You’re going to laugh throughout Holy Flying Circus. There’s no debate about that, not through the satires of the protestors, or the occasional slapstick, or the throw-away jokes, or those lines that make you think, “They got it right! That’s exactly what those horrible people are like!” How often you laugh depends entirely on your feelings about this subject matter, but even so, there will be something that gets you going, at risk of never stopping, including yet another dead-on satire (no surprise there) of dream sequences in movies, and quite possibly the most outlandish fantasy sequence you’ll ever see. Is this review a satire of all those other reviews that say “this is the most……you’ll ever see?” I’m not that good. I’m merely a worshipper of what I had apparently been waiting so long to see in a comedy, to actually laugh throughout and not just sit through a comedy waiting and waiting for the laughs to come. Too many comedies these days that say they’re comedies try too hard to be comedies and then produce nothing you can turn blue at from laughing so hard. Holy Flying Circus delivers on that and throws in a lot extra because you’ve been so nice just to see what this lightning-strike group has come up with and made work.
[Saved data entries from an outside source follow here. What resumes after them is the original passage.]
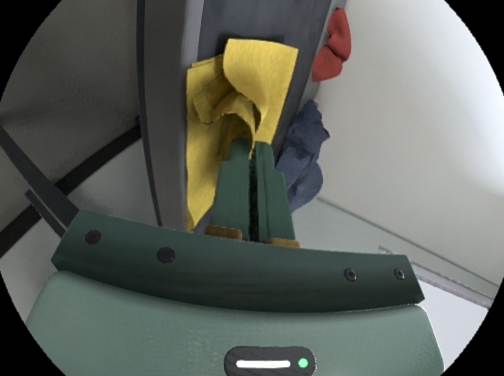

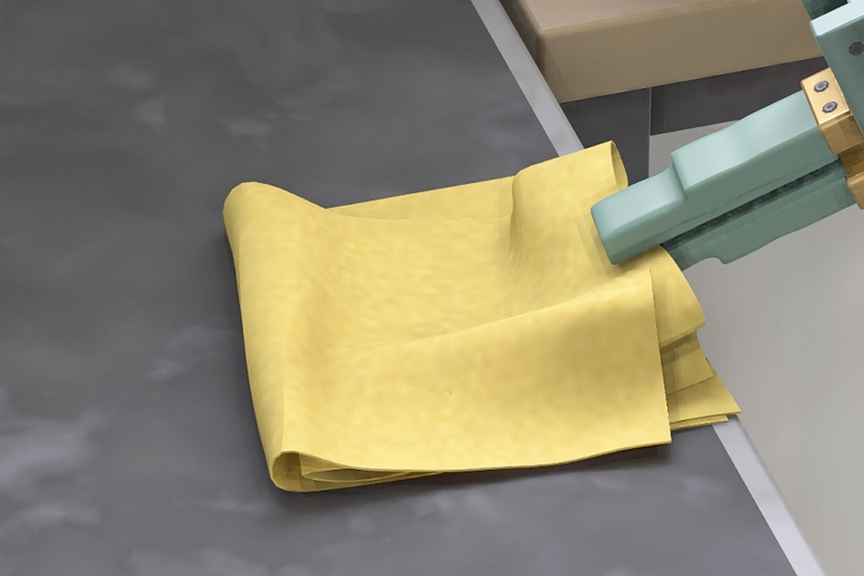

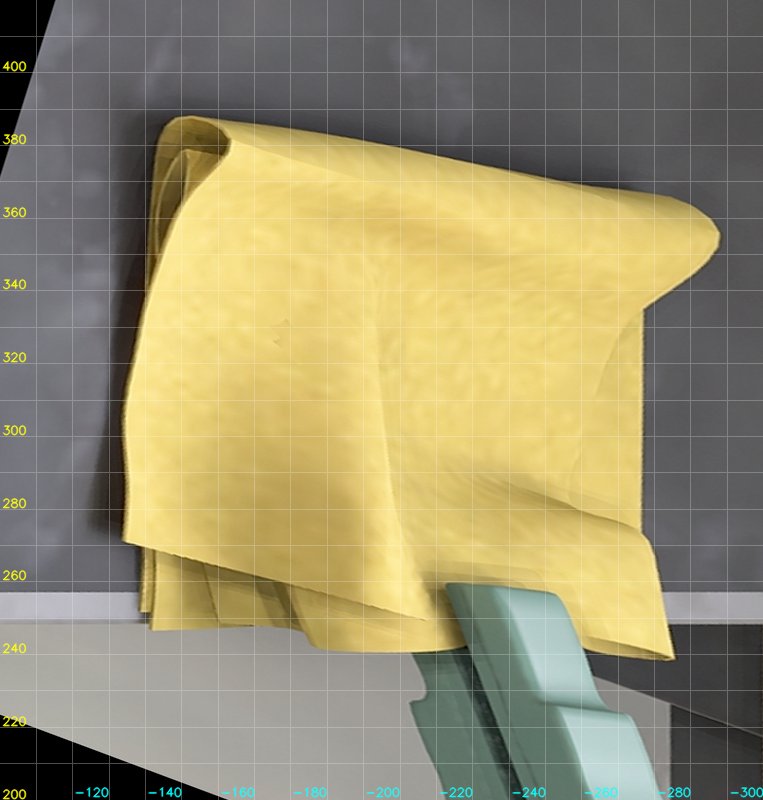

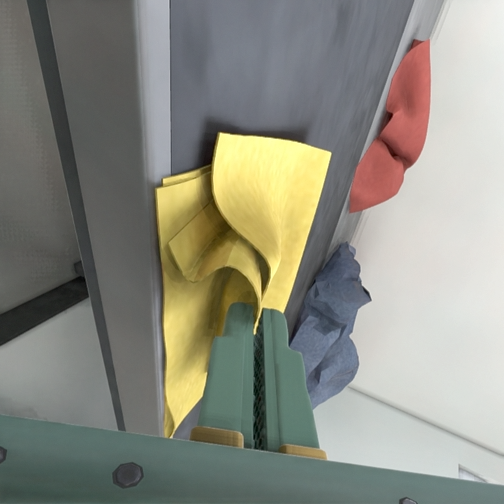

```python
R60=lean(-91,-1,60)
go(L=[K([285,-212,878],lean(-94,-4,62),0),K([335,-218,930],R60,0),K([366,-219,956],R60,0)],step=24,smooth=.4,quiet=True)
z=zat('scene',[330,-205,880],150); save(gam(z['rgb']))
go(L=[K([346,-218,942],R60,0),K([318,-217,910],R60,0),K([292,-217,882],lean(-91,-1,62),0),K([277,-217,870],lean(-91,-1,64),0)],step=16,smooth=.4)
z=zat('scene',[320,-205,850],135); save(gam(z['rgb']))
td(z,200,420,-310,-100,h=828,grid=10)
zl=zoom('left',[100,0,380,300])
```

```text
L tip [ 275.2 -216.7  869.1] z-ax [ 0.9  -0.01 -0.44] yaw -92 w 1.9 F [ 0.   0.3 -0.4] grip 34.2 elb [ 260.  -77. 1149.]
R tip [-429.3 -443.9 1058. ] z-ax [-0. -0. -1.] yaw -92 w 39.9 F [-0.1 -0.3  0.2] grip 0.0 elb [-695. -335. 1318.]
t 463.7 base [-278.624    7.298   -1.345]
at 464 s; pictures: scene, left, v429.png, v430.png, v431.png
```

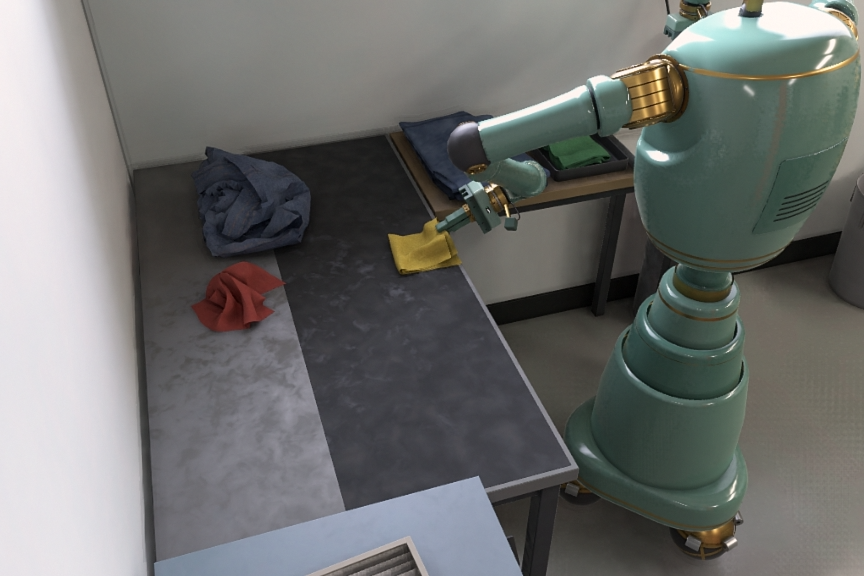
In this Blu-ray/DVD set from Acorn Media, there are three deleted scenes, one of which is an alternate opening; 19 minutes of outtakes, some of which are as funny as the actual movie; “The Making of the Holy Flying Circus Phonotrope,” which shows the construction of the revolving animation that you see at the beginning (the detail that goes into it is awe-inspiring); and 30 production stills, including four stills of Stephen Fry as God during production, which makes up for having to wait for him until nearly the end.

The first time you watch Holy Flying Circus is to experience what has been created by this thoroughly talented, frighteningly intelligent group, and to laugh at jokes you never expected to see. The second time is to laugh at those jokes you loved the first time and to catch what you might have missed when the paramedics showed up to help you breathe again. The third time is to laugh all the way through without stopping, no matter the tense debate between Palin, Cleese, journalist and formerly-good satirist Malcolm Muggeridge, and a bishop. The fourth time is to rewind and rewatch your favorite parts, though I suspect you’ve been doing that already. The 35th time is….wait a minute. You’ve been watching this for an entire month? Twice a week? More?! Well, that’s a little obsessive, don’t you think?